Aura Garrido interpreta a Aneris (sirena, al revés), la criatura anfibia domesticada. Un papel difícil, embutida en un traje como de látex, sometida a ocho horas diarias de maquillaje. "Ha sido el papel más difícil que he hecho nunca. Como tirarse al vacío. No he podido utilizar ninguna de las herramientas que sueles tener como actriz, ni la voz, ni la mirada, ni la gestualidad. Solo el cuerpo, solo lo físico", afirma la actriz, que accede a posar divertidamente con Gens para la sesión de fotos de EL PERIÓDICO. 

"No siento presión ante los fans de la novela. Me siento tranquilo. Quiero tanto a este libro que he hecho mi película desde el corazón"

Xavier Gens

'La pell freda' ha sido, en verdad, un reto para todos. Gens llegó a él hace cinco años, pero el proyecto inicial había nacido hace 15, justo tras la publicación del libro. El rodaje, evoca Gens, debía haber tenido lugar en Islandia, "un lugar volcánico, increíble, pero las temperaturas eran imposibles y tuvimos que buscar un sitio más cálido". Al final, la película se acabó filmando en Lanzarote. "El problema es que hacía mucho calor y los actores masculinos llevaban abrigos muy gruesos y, en fin, lo pasaron un poco mal".

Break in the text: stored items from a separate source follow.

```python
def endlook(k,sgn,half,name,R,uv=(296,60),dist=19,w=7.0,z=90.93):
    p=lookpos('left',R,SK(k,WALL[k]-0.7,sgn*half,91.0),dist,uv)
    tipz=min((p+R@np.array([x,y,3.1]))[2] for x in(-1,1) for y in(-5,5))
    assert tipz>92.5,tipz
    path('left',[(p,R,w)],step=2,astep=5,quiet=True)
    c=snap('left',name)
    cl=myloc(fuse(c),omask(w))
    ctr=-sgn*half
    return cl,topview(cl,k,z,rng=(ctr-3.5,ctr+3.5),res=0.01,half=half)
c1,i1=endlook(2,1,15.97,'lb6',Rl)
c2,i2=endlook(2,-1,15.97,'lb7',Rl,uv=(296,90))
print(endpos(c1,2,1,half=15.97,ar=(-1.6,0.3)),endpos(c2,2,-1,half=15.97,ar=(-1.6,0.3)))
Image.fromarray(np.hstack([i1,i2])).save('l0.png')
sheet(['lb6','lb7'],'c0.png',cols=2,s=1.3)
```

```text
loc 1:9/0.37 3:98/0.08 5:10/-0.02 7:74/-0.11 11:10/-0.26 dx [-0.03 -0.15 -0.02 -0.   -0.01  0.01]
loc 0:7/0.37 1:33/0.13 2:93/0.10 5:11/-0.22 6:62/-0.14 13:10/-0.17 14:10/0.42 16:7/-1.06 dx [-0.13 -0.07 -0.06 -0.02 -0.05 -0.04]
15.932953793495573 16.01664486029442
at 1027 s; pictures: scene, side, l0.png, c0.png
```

'La pell freda' es el trabajo póstumo de Gil Parrondo, el ilustre, multipremiado director artístico español fallecido a los 95 años en diciembre pasado. "Era un hombre adorable, encantador, con la energía de un niño. Te venía y te enseñaba dibujos del faro, referentes arquitectónicos de la época, no paraba de pintar en su cuaderno. La película le debe mucho a su trabajo", afirma Gens.

El cine francés de género

Miembro de aquella generación de renovadores del 'fantastique' francés la década pasada, junto a Alexandre Aja, Alexandre Bustillo o Julien Maury, Gens admite que, en los últimos tiempos, el género de su país ha vivido un cierto estancamiento. "Con la crisis, se acabó la financiación y muchos se tuvieron que ir a Estados Unidos. Ahora, sin embargo, hay una hornada muy potente. ¿Ha visto 'Crudo', de Julie Ducournau? Es una magnífica película, punta de lanza de la nueva ola que se viene encima. Igual el año que viene en Sitges pueden ver alguna de estas nuevas películas francesas de género, más trabajadas, más complejas que las que hacíamos nosotros". Esta del miércoles es su tercera visita a Sitges tras 'Frontière(s)' (2008) y la citada 'The divide'. "Y este es, sin duda, el mejor sitio posible para estrenar una película fantástica".